07【ZF】Flying Carpet 2.0
4つのアクチュエーターを協調制御し、地上を走る「空飛ぶじゅうたん」を実現する
ドライバーの操作や外乱で生じる車両姿勢の変化に対して、アクティブ/セミアクティブのアクチュエーターを駆使してクルマを始終フラットに保つ次世代車両制御技術。キーデバイスはアクティブダンパーの「sMOTION」で、前後左右4本の伸び縮みを制御して車両姿勢を保つ。どのように伸び縮みさせるかを判断させるのが「cubiX」システムであり、各輪に備わる加速度/ハイトセンサーとカメラからの情報を高速演算する。

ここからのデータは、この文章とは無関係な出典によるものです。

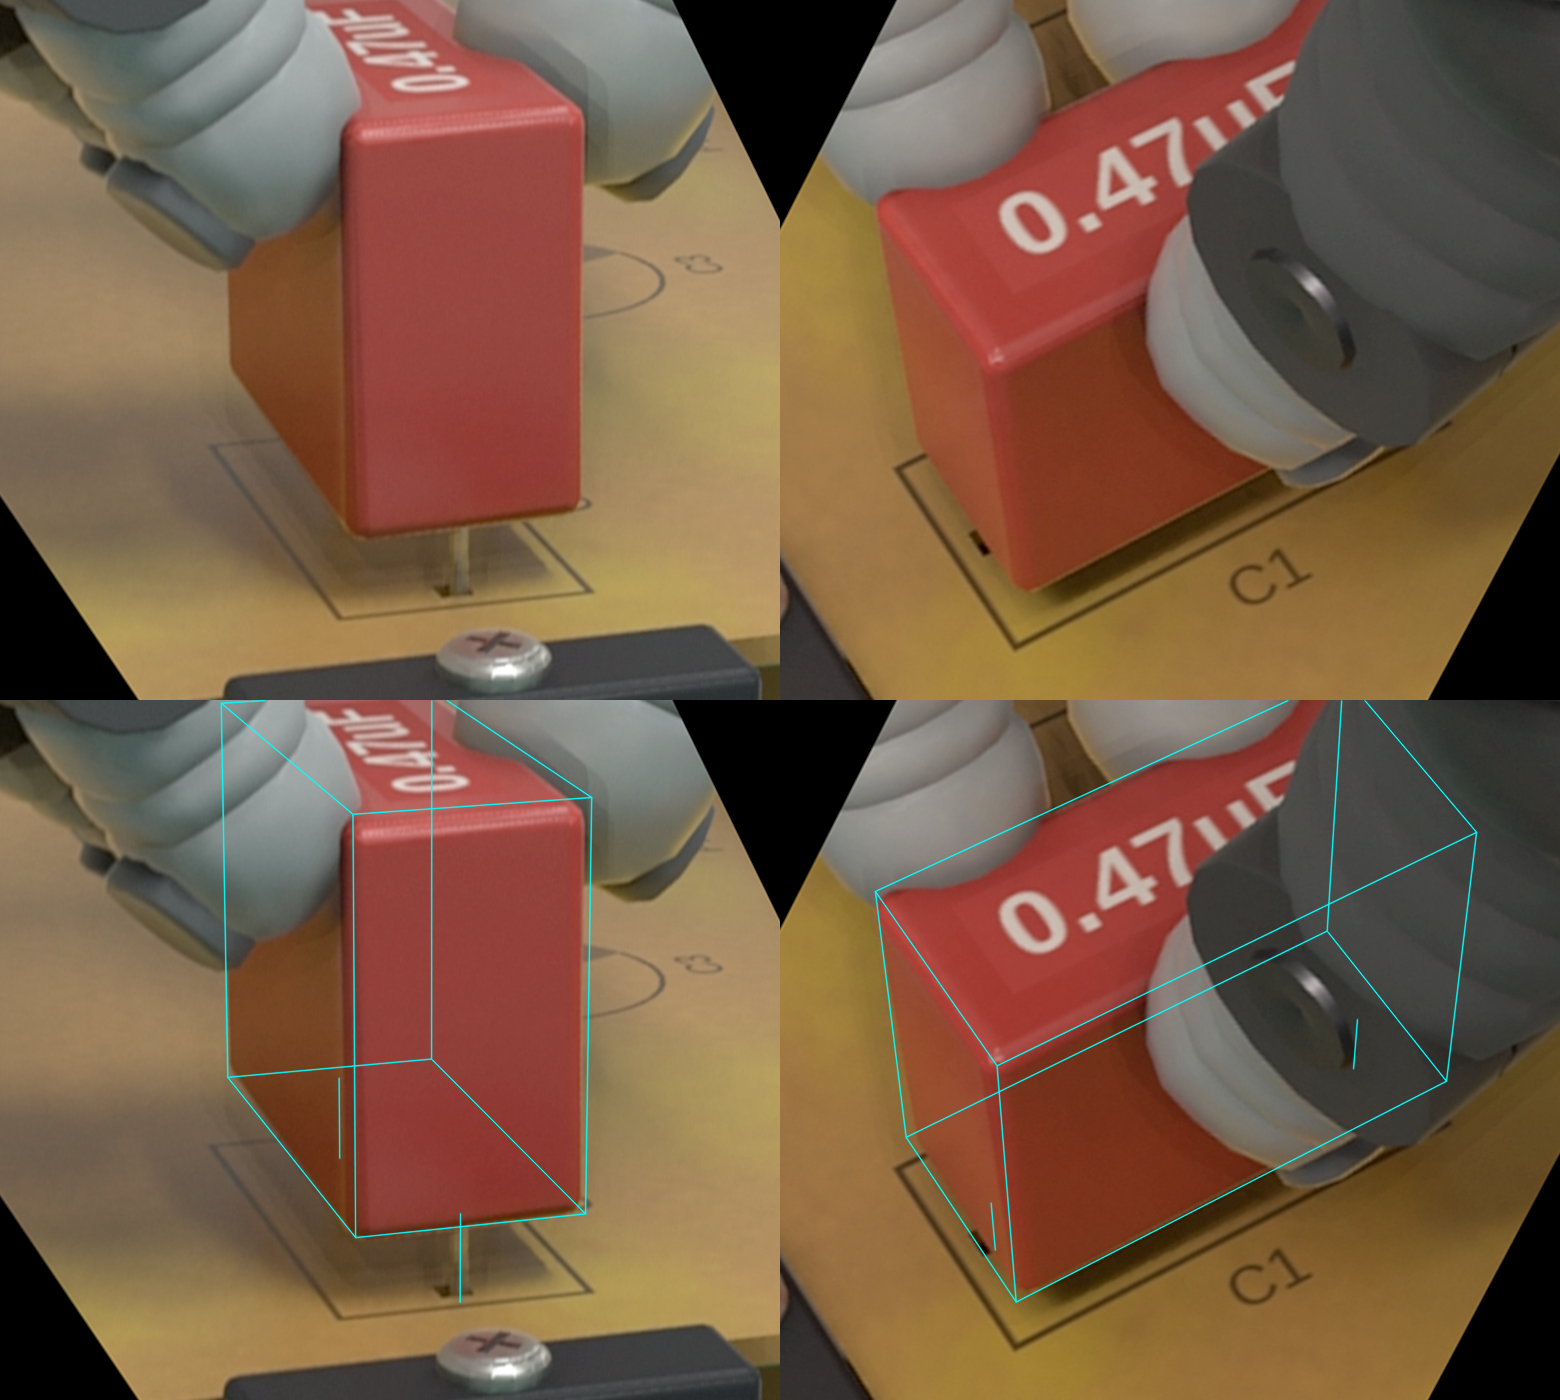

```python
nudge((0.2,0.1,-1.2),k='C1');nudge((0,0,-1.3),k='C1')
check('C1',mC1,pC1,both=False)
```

車両姿勢制御デバイスとしてはステアバイワイヤーや後輪操舵装置、アクティブブレーキシステムも寄与する仕組みとした。
08【ダイハツ工業】ハニカム型水素安全触媒
福島第一原発廃炉における燃料デブリの搬出および長期間の安全な保管に結実する技術
自動車の触媒技術を応用し、廃炉作業を安全にした技術。燃料デブリを運び出す際、保管容器に収めると水分が放射線分解し水素ガスを発生、容器内で酸素濃度5%/水素濃度4%の状態となり雰囲気温度が500°Cを超えると爆発を起こしてしまい、極めて危険である。本技術は水素と酸素を新しく開発した「水素安全触媒」によって水に戻す装置で、ハニカム型セラミックスに塗布してあることから軽量で取り扱いが容易、電力などの外部電源が不要、高活性でマイナス20°C環境下でも反応が可能、貴金属使用量が極少など、多くの美点を持つ。
09【トヨタ自動車】東京オリンピック用電動車
最高のタイミングで最上の技術アピールを各種の最先端技術車両で環境負荷低減を図る
東京2020オリンピック・パラリンピックに、トヨタは3700台にも及ぶ電動車両類を提供する。新たに専用車両として登場するのが画像の「APM」。近距離(航続距離100km)低速型(最高速度19km/h)のEVで、3列シートの6名乗車構造。炎天下での開催が予想されることからストレッチャーを搭載できる救護仕様も用意される。ほか、選手の送迎用としてレベル4相当の自動運転を予定するe-Palette、マラソン先導車などに供するConcept-愛iなどを用意する。世界中にへのアピールとしては最高のタイミングでトヨタの、ひいては日本の技術をアピールする。
10【コンチネンタル】ContiC.A.R.E.
タイヤとホイールに組み込んだセンサーでリアルタイムかつ効果的にモビリティを管理
タイヤ内にセンサーを組み込み、溝の深さ、トレッド損傷の可能性、タイヤ温度、空気圧などを継続的にデータ収集するContiSenseと称するシステムを実装、これらのデータをアプリケーション:Conti Connect Liveと連動させることで車両管理を容易にする仕組み。たとえばロボタクシーが実用化された場合などに有用なソリューションだとコンチネンタルは訴求する。C.A.R.E.は接続/自律/信頼/電子化の接頭語。また、ホイール内には遠心ポンプとタンクを内蔵、運転状況に応じた適正な空気圧調整に役立て、走行性能と環境性能を両立させる。
11【日産自動車】対向式ダイレス成形
少量生産に適した金型不要のパネル成形技術生産終了車の補修部品への福音となるか
鋼板を固定し、ロボットアームに備えたバイトで成形する技術で、高価な金型が不要なことが「ダイレス成形」の所以。さらに日産が開発した手法では鋼板の両側から同時に施工するのがポイントで「対向式」の名称を冠する。部品の3Dデータを用意できれば加工が可能なこともメリットに挙げられる。バイトで鋼板をしごく際に生じてしまう組成変化、工具の絞り筋を解決するのに時間を要したという。残る課題は生産速度。写真のスカイラインGT-R用バックパネルの場合は完了までに2時間を要する。これをいかに短縮するかに今後の展開が期待できそう。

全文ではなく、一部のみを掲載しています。